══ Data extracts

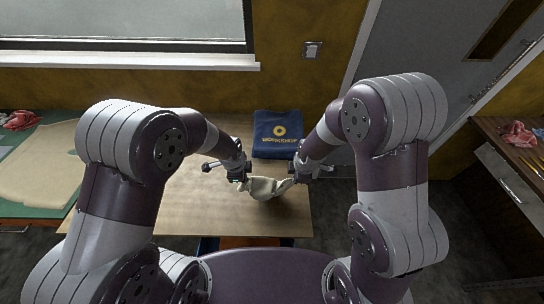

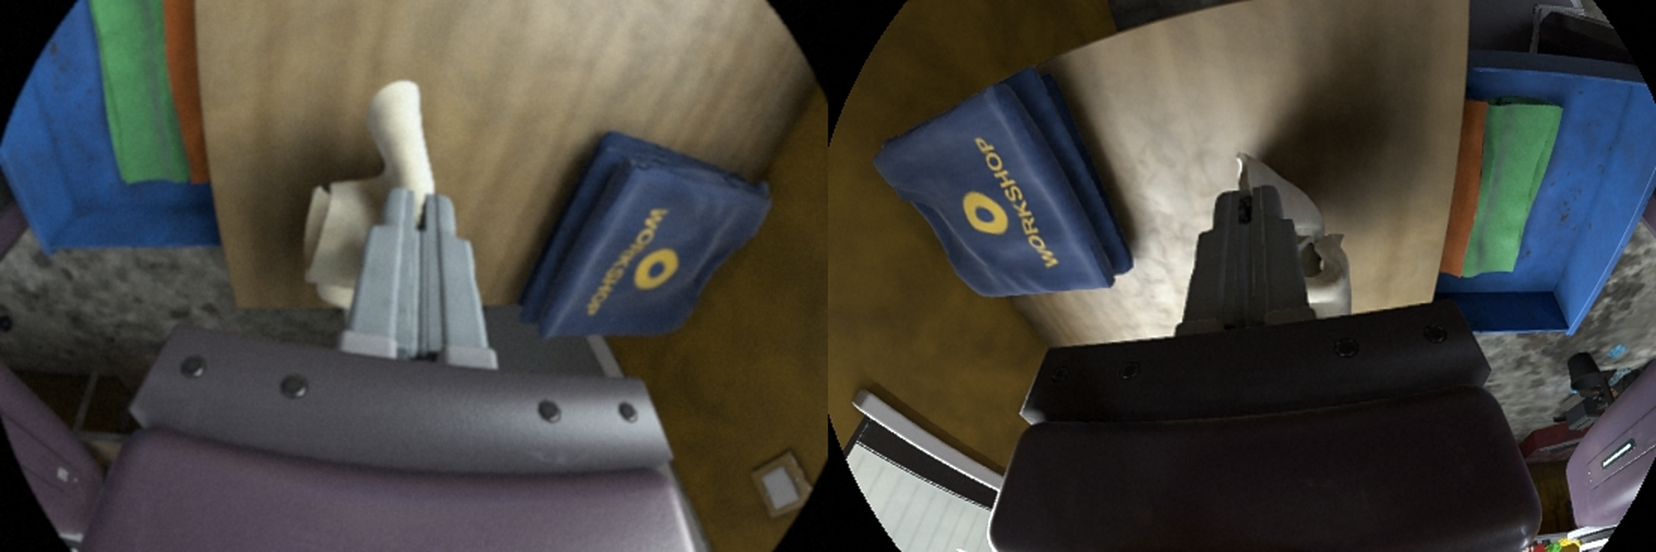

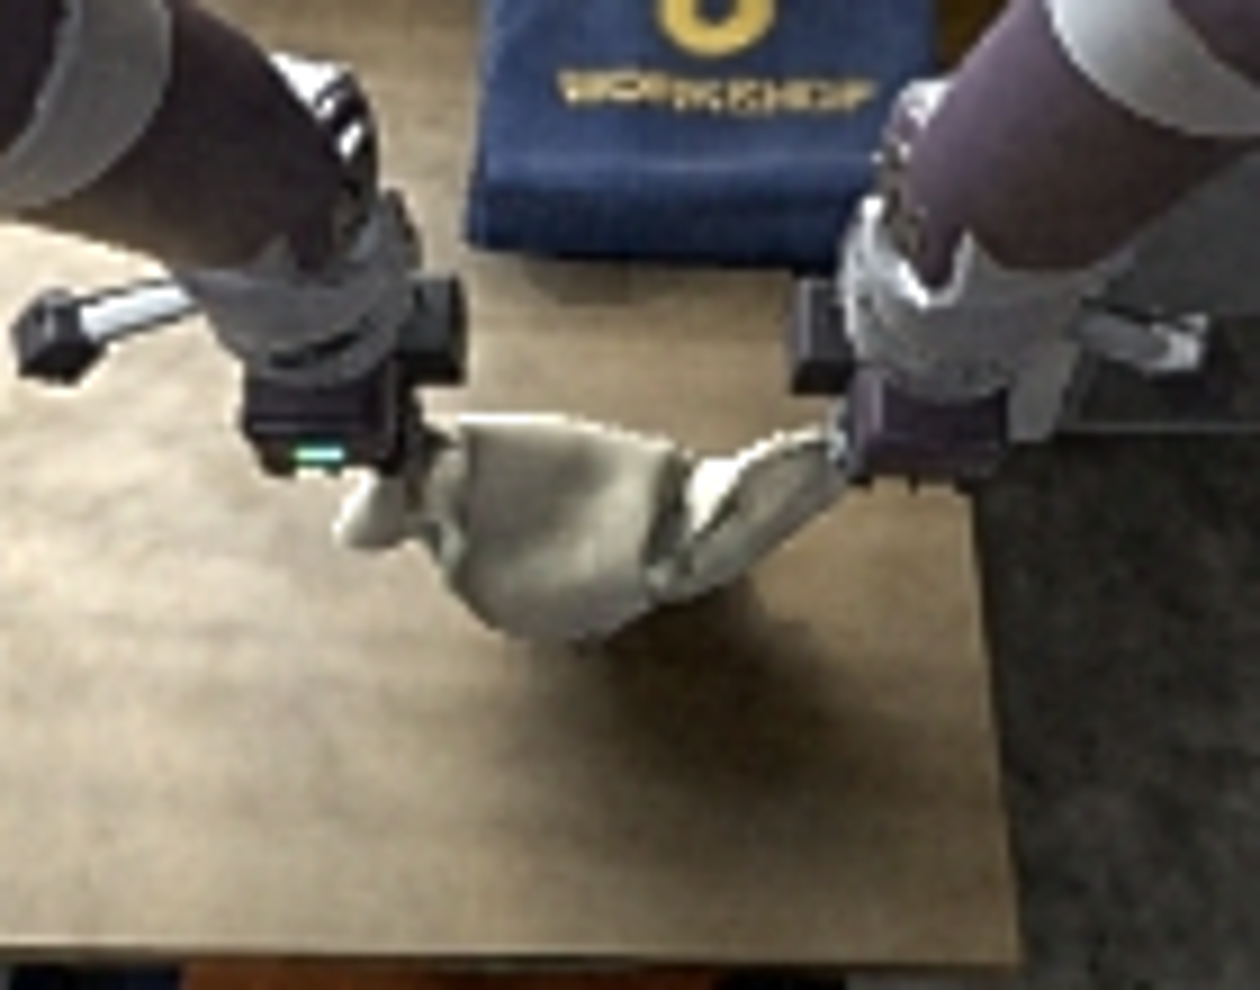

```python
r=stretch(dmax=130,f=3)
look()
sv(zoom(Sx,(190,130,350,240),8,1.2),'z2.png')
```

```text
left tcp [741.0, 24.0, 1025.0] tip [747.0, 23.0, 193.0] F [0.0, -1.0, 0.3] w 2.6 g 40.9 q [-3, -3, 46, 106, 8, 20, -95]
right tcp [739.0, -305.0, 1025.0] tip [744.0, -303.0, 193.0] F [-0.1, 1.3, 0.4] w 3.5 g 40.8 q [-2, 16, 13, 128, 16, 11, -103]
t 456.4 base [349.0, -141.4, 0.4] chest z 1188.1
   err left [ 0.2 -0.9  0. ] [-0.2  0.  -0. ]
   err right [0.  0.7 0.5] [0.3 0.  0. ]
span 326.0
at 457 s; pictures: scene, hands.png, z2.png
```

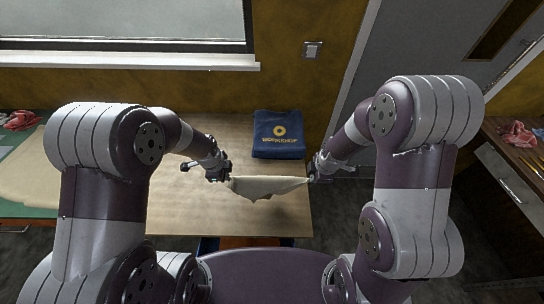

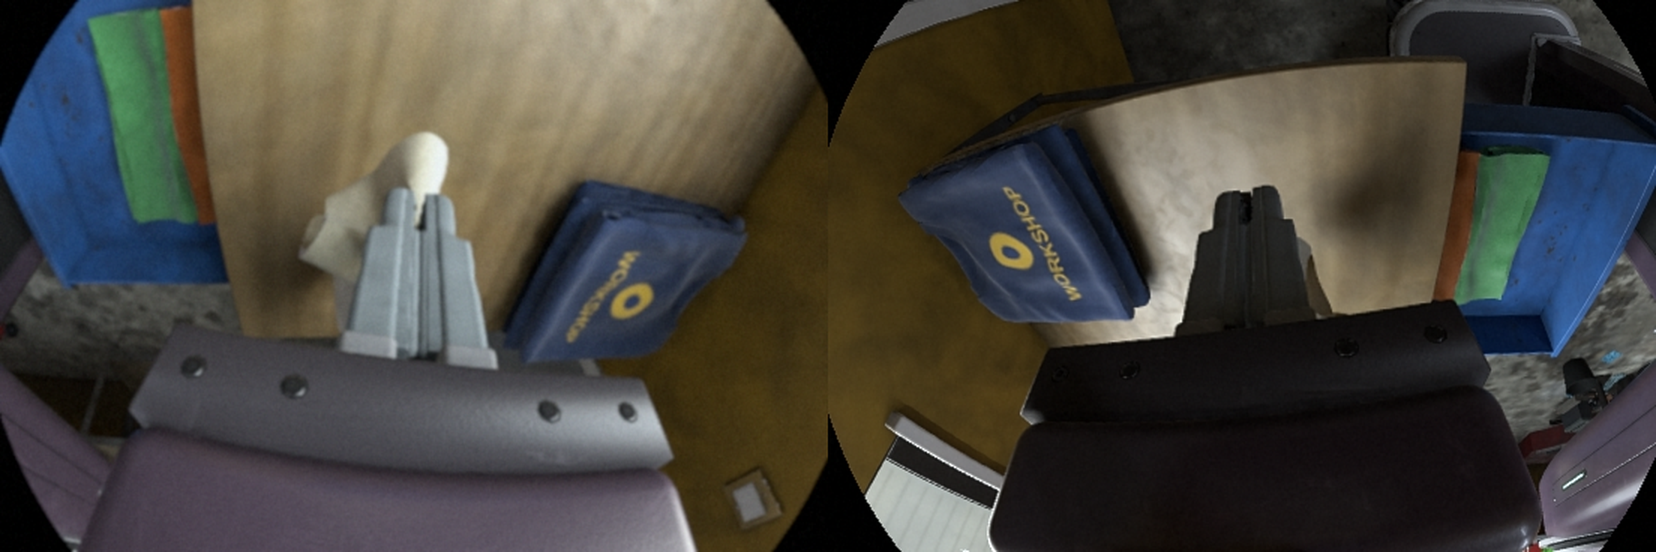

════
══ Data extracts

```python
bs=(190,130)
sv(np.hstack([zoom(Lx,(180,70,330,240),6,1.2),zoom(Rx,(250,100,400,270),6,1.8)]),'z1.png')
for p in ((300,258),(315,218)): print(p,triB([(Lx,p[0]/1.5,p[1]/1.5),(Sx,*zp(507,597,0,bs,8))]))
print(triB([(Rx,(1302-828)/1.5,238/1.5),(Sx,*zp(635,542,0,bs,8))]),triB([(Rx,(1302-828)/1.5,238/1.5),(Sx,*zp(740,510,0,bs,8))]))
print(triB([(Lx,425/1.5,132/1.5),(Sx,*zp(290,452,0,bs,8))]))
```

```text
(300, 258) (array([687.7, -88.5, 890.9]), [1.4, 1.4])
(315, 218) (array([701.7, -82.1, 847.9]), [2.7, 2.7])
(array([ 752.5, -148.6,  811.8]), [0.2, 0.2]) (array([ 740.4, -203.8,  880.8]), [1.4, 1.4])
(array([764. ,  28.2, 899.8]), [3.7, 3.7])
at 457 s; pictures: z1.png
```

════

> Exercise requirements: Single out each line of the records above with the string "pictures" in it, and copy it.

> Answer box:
at 457 s; pictures: scene, hands.png, z2.png
at 457 s; pictures: z1.png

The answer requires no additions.